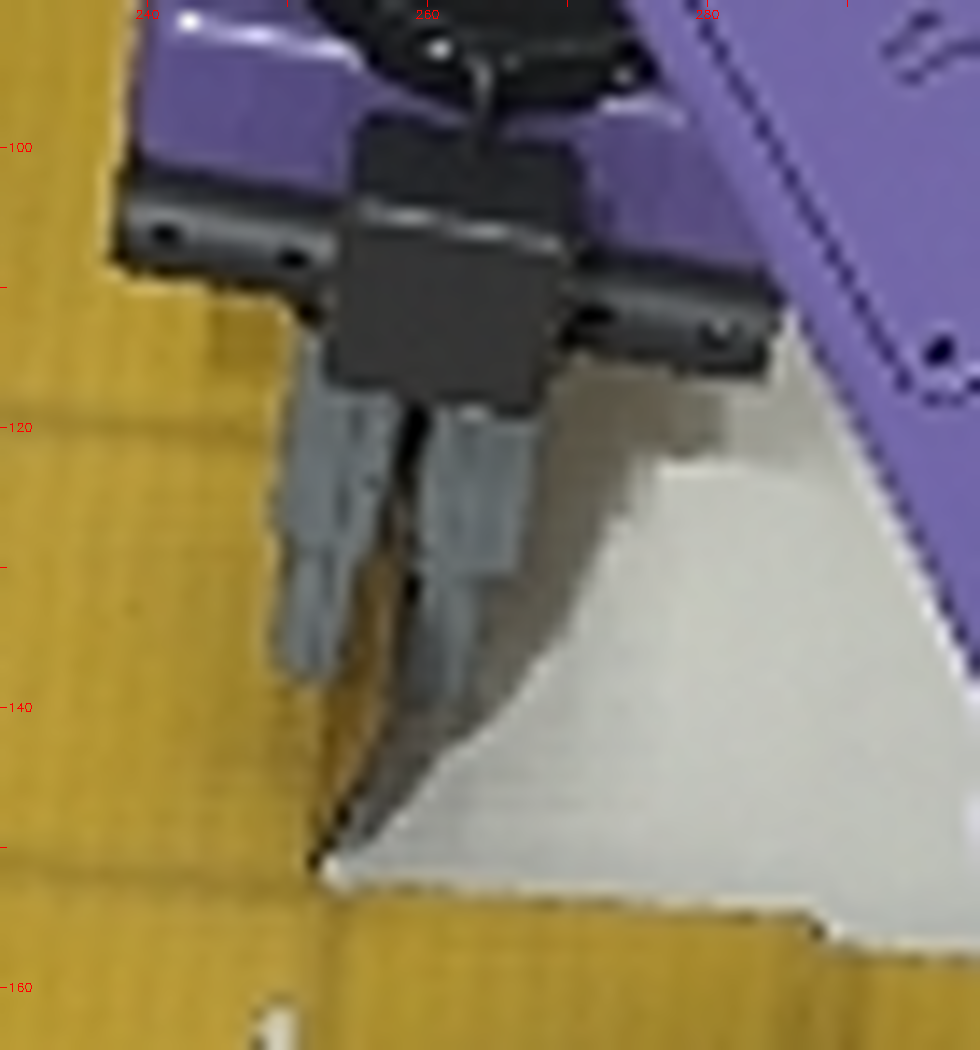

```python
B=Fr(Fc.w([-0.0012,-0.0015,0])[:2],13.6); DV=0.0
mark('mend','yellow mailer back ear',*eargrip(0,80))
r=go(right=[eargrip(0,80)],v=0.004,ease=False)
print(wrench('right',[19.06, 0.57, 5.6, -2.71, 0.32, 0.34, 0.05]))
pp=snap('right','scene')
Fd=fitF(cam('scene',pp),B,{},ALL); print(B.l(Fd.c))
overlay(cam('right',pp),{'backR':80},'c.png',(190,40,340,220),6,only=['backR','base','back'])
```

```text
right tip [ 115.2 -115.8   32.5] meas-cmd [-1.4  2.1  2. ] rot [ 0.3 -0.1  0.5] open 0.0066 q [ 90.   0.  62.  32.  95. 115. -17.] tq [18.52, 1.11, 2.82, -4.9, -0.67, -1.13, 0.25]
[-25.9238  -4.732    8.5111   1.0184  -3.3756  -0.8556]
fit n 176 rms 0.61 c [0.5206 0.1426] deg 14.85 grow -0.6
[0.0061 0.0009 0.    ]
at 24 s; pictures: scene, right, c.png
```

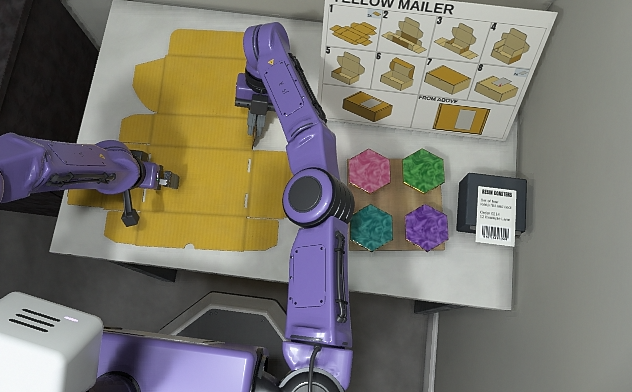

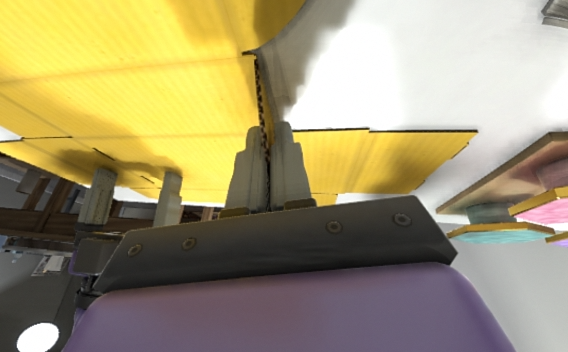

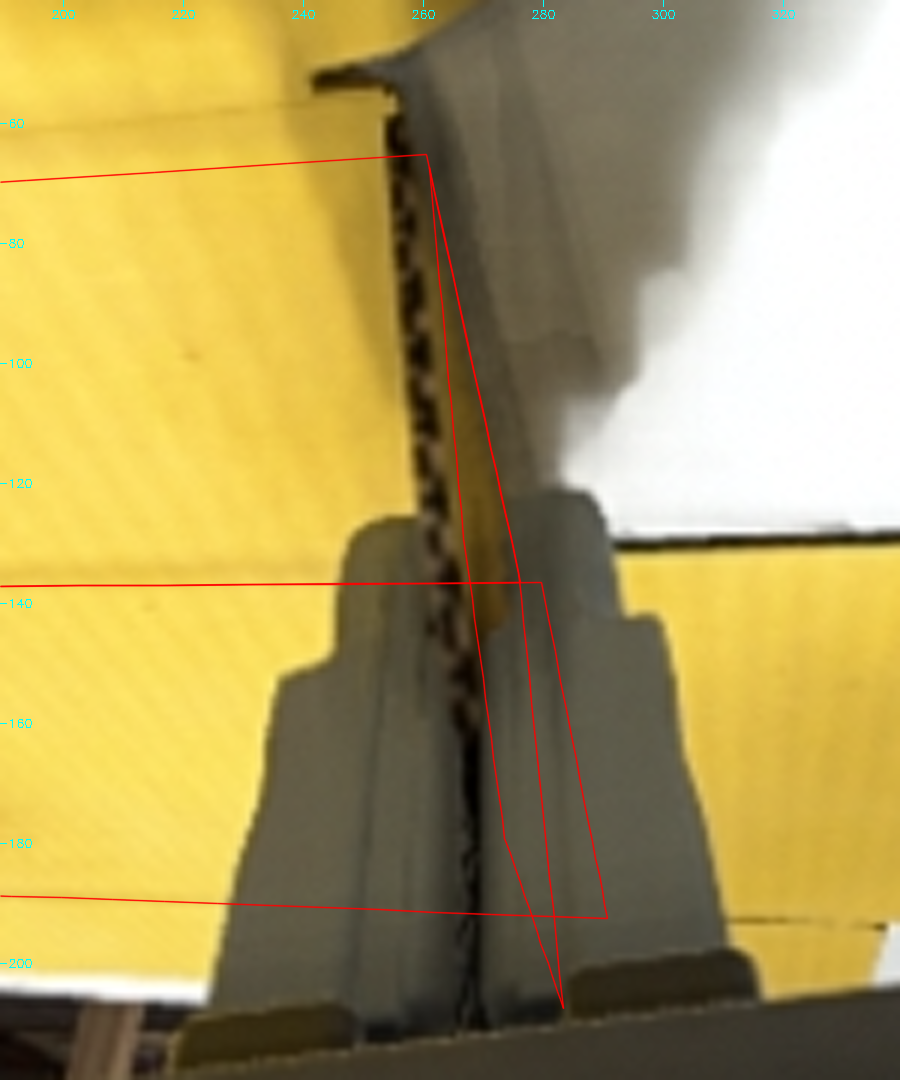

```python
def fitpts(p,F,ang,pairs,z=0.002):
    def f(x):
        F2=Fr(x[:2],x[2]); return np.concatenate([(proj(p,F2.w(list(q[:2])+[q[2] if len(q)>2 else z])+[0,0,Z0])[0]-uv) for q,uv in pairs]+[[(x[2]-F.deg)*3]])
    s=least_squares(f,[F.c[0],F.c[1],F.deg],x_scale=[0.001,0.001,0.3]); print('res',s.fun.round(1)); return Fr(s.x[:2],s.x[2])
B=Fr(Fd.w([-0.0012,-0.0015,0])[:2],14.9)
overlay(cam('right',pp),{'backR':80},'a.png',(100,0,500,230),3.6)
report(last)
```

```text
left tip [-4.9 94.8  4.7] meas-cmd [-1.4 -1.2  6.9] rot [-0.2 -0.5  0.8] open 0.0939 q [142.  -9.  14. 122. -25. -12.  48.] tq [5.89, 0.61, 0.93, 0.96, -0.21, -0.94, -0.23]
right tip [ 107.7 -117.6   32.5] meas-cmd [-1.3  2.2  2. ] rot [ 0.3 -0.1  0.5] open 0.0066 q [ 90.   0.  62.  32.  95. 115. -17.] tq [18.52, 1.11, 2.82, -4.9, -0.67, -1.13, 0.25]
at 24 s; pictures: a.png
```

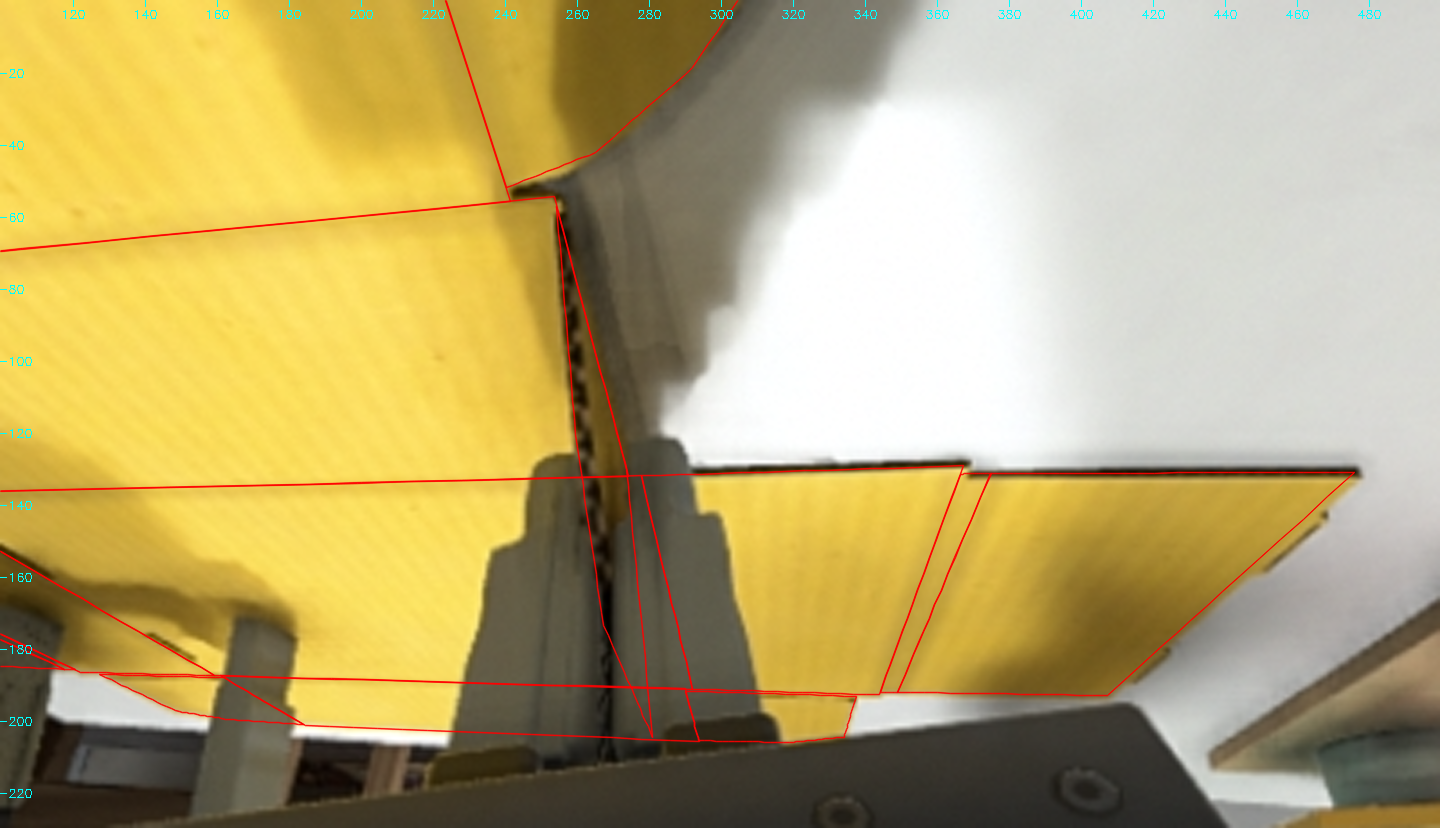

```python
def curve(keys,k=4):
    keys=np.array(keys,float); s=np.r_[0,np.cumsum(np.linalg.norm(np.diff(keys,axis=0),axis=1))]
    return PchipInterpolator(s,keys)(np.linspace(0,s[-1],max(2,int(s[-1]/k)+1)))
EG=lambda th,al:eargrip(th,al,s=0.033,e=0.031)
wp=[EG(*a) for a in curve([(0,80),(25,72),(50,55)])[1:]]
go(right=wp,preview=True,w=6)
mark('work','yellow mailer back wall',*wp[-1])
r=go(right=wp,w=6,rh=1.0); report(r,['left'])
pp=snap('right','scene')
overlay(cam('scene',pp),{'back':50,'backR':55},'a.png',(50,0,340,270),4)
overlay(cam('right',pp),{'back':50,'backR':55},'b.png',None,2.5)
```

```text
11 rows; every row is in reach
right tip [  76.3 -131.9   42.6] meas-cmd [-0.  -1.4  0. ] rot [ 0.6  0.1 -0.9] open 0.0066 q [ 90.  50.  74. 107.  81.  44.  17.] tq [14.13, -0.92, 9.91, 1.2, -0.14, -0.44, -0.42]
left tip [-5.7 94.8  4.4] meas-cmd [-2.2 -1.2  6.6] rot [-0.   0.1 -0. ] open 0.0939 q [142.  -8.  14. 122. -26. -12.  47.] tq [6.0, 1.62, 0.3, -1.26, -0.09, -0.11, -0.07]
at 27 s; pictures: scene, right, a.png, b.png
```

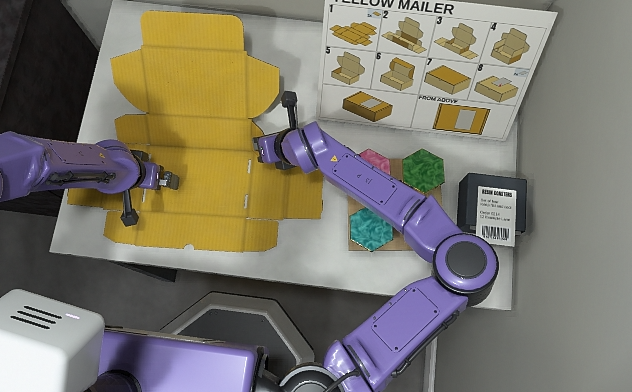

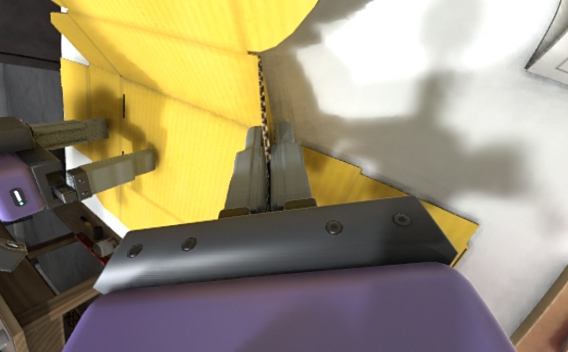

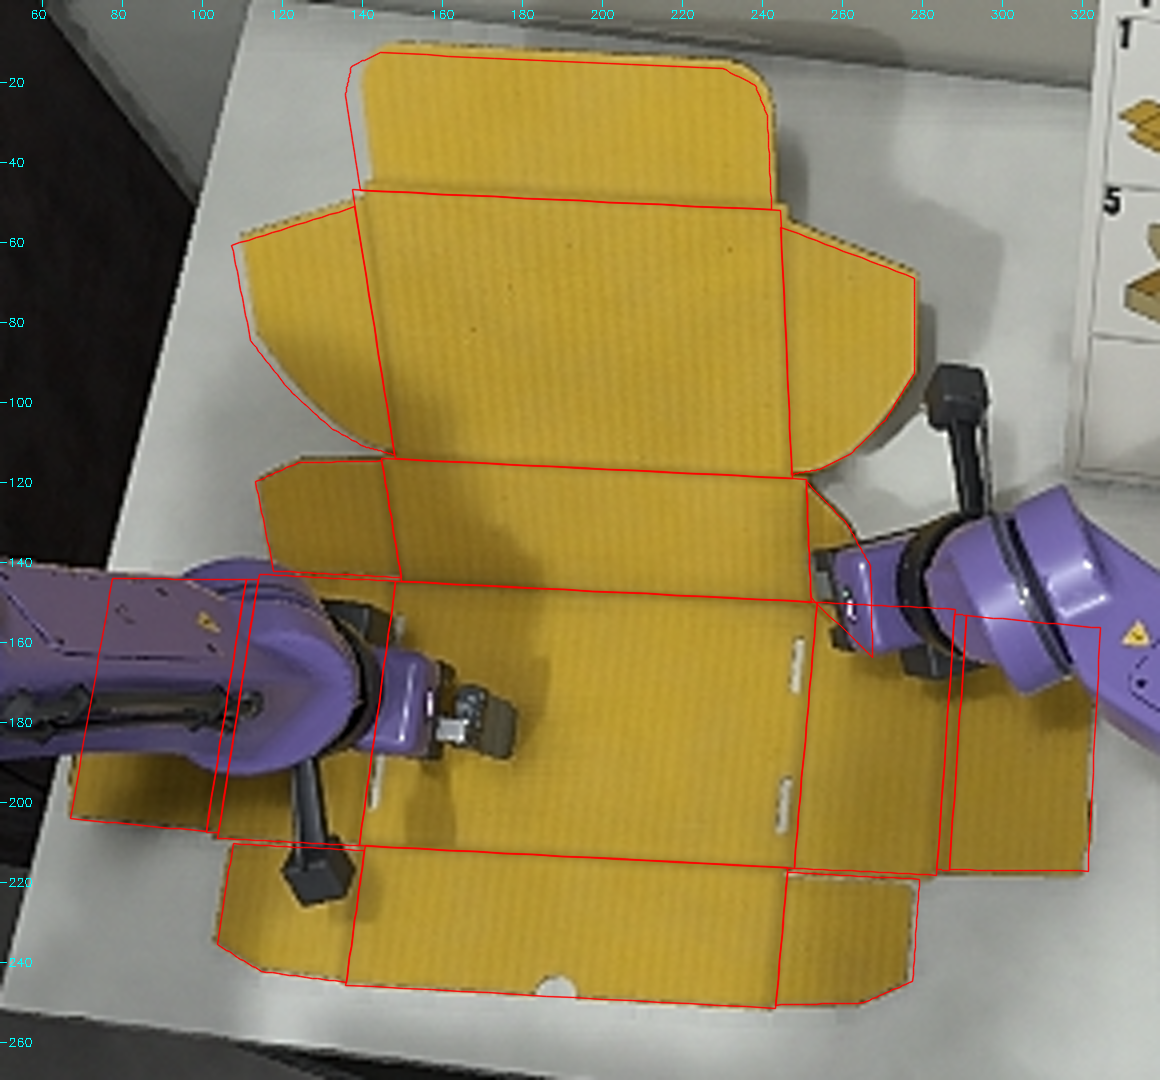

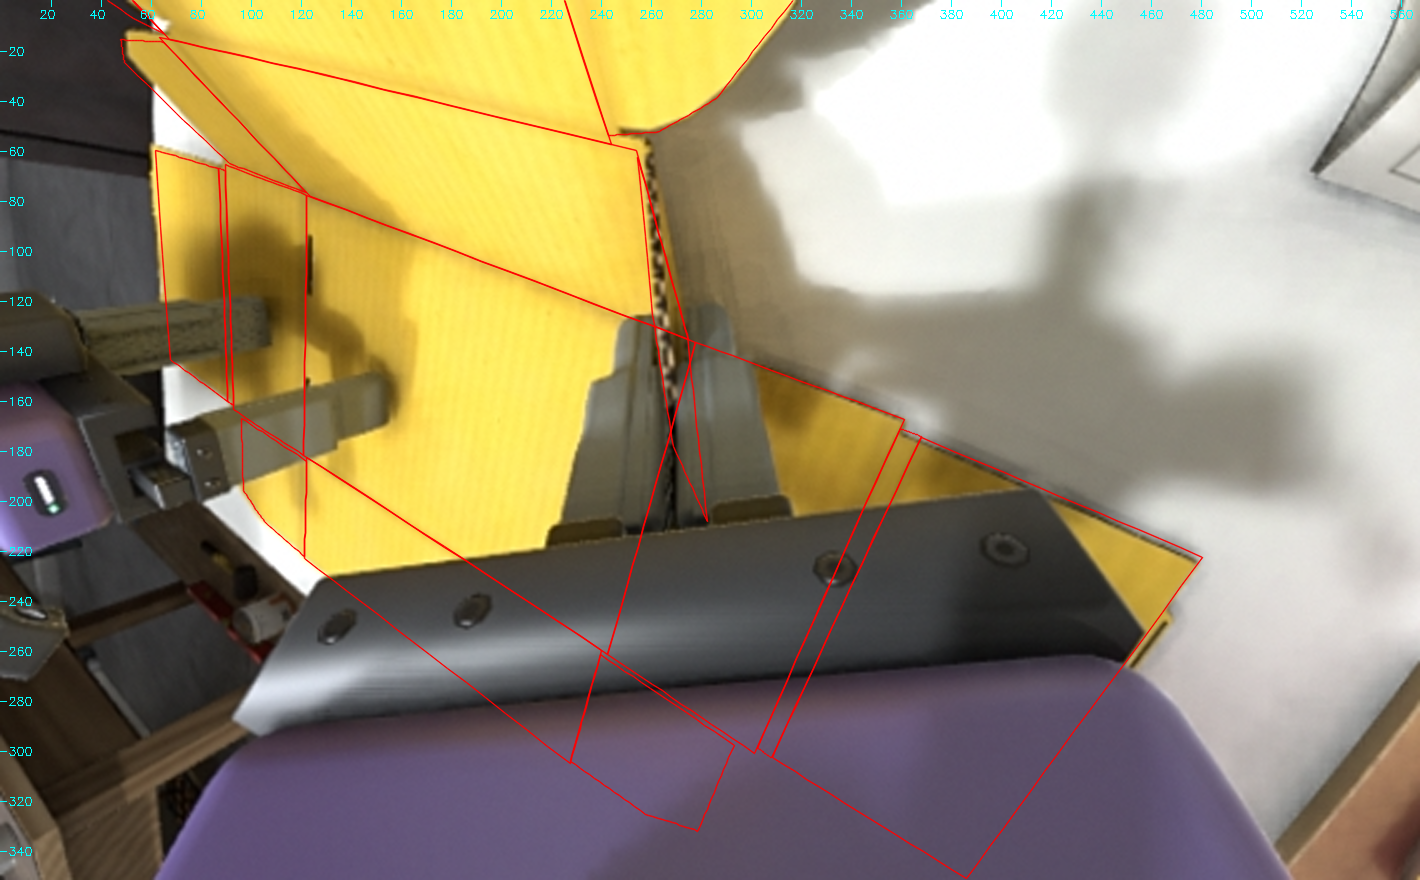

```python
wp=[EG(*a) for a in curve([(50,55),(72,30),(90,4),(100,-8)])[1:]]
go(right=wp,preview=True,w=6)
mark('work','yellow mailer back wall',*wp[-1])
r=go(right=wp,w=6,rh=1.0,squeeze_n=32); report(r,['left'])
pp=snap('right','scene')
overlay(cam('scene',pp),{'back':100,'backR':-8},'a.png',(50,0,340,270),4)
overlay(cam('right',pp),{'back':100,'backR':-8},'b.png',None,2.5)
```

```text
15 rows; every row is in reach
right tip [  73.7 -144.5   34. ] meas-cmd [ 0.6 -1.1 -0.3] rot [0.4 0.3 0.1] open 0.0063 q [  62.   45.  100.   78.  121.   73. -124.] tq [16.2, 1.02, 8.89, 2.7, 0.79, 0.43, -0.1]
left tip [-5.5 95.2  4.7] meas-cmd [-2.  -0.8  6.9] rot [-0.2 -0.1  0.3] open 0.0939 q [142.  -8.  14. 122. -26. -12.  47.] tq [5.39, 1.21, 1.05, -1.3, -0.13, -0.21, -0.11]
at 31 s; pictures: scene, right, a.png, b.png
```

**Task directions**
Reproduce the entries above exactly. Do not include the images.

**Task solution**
```python
B=Fr(Fc.w([-0.0012,-0.0015,0])[:2],13.6); DV=0.0
mark('mend','yellow mailer back ear',*eargrip(0,80))
r=go(right=[eargrip(0,80)],v=0.004,ease=False)
print(wrench('right',[19.06, 0.57, 5.6, -2.71, 0.32, 0.34, 0.05]))
pp=snap('right','scene')
Fd=fitF(cam('scene',pp),B,{},ALL); print(B.l(Fd.c))
overlay(cam('right',pp),{'backR':80},'c.png',(190,40,340,220),6,only=['backR','base','back'])
```

```text
right tip [ 115.2 -115.8   32.5] meas-cmd [-1.4  2.1  2. ] rot [ 0.3 -0.1  0.5] open 0.0066 q [ 90.   0.  62.  32.  95. 115. -17.] tq [18.52, 1.11, 2.82, -4.9, -0.67, -1.13, 0.25]
[-25.9238  -4.732    8.5111   1.0184  -3.3756  -0.8556]
fit n 176 rms 0.61 c [0.5206 0.1426] deg 14.85 grow -0.6
[0.0061 0.0009 0.    ]
at 24 s; pictures: scene, right, c.png
```




```python
def fitpts(p,F,ang,pairs,z=0.002):
    def f(x):
        F2=Fr(x[:2],x[2]); return np.concatenate([(proj(p,F2.w(list(q[:2])+[q[2] if len(q)>2 else z])+[0,0,Z0])[0]-uv) for q,uv in pairs]+[[(x[2]-F.deg)*3]])
    s=least_squares(f,[F.c[0],F.c[1],F.deg],x_scale=[0.001,0.001,0.3]); print('res',s.fun.round(1)); return Fr(s.x[:2],s.x[2])
B=Fr(Fd.w([-0.0012,-0.0015,0])[:2],14.9)
overlay(cam('right',pp),{'backR':80},'a.png',(100,0,500,230),3.6)
report(last)
```

```text
left tip [-4.9 94.8  4.7] meas-cmd [-1.4 -1.2  6.9] rot [-0.2 -0.5  0.8] open 0.0939 q [142.  -9.  14. 122. -25. -12.  48.] tq [5.89, 0.61, 0.93, 0.96, -0.21, -0.94, -0.23]
right tip [ 107.7 -117.6   32.5] meas-cmd [-1.3  2.2  2. ] rot [ 0.3 -0.1  0.5] open 0.0066 q [ 90.   0.  62.  32.  95. 115. -17.] tq [18.52, 1.11, 2.82, -4.9, -0.67, -1.13, 0.25]
at 24 s; pictures: a.png
```


```python
def curve(keys,k=4):
    keys=np.array(keys,float); s=np.r_[0,np.cumsum(np.linalg.norm(np.diff(keys,axis=0),axis=1))]
    return PchipInterpolator(s,keys)(np.linspace(0,s[-1],max(2,int(s[-1]/k)+1)))
EG=lambda th,al:eargrip(th,al,s=0.033,e=0.031)
wp=[EG(*a) for a in curve([(0,80),(25,72),(50,55)])[1:]]
go(right=wp,preview=True,w=6)
mark('work','yellow mailer back wall',*wp[-1])
r=go(right=wp,w=6,rh=1.0); report(r,['left'])
pp=snap('right','scene')
overlay(cam('scene',pp),{'back':50,'backR':55},'a.png',(50,0,340,270),4)
overlay(cam('right',pp),{'back':50,'backR':55},'b.png',None,2.5)
```

```text
11 rows; every row is in reach
right tip [  76.3 -131.9   42.6] meas-cmd [-0.  -1.4  0. ] rot [ 0.6  0.1 -0.9] open 0.0066 q [ 90.  50.  74. 107.  81.  44.  17.] tq [14.13, -0.92, 9.91, 1.2, -0.14, -0.44, -0.42]
left tip [-5.7 94.8  4.4] meas-cmd [-2.2 -1.2  6.6] rot [-0.   0.1 -0. ] open 0.0939 q [142.  -8.  14. 122. -26. -12.  47.] tq [6.0, 1.62, 0.3, -1.26, -0.09, -0.11, -0.07]
at 27 s; pictures: scene, right, a.png, b.png
```





```python
wp=[EG(*a) for a in curve([(50,55),(72,30),(90,4),(100,-8)])[1:]]
go(right=wp,preview=True,w=6)
mark('work','yellow mailer back wall',*wp[-1])
r=go(right=wp,w=6,rh=1.0,squeeze_n=32); report(r,['left'])
pp=snap('right','scene')
overlay(cam('scene',pp),{'back':100,'backR':-8},'a.png',(50,0,340,270),4)
overlay(cam('right',pp),{'back':100,'backR':-8},'b.png',None,2.5)
```

```text
15 rows; every row is in reach
right tip [  73.7 -144.5   34. ] meas-cmd [ 0.6 -1.1 -0.3] rot [0.4 0.3 0.1] open 0.0063 q [  62.   45.  100.   78.  121.   73. -124.] tq [16.2, 1.02, 8.89, 2.7, 0.79, 0.43, -0.1]
left tip [-5.5 95.2  4.7] meas-cmd [-2.  -0.8  6.9] rot [-0.2 -0.1  0.3] open 0.0939 q [142.  -8.  14. 122. -26. -12.  47.] tq [5.39, 1.21, 1.05, -1.3, -0.13, -0.21, -0.11]
at 31 s; pictures: scene, right, a.png, b.png
```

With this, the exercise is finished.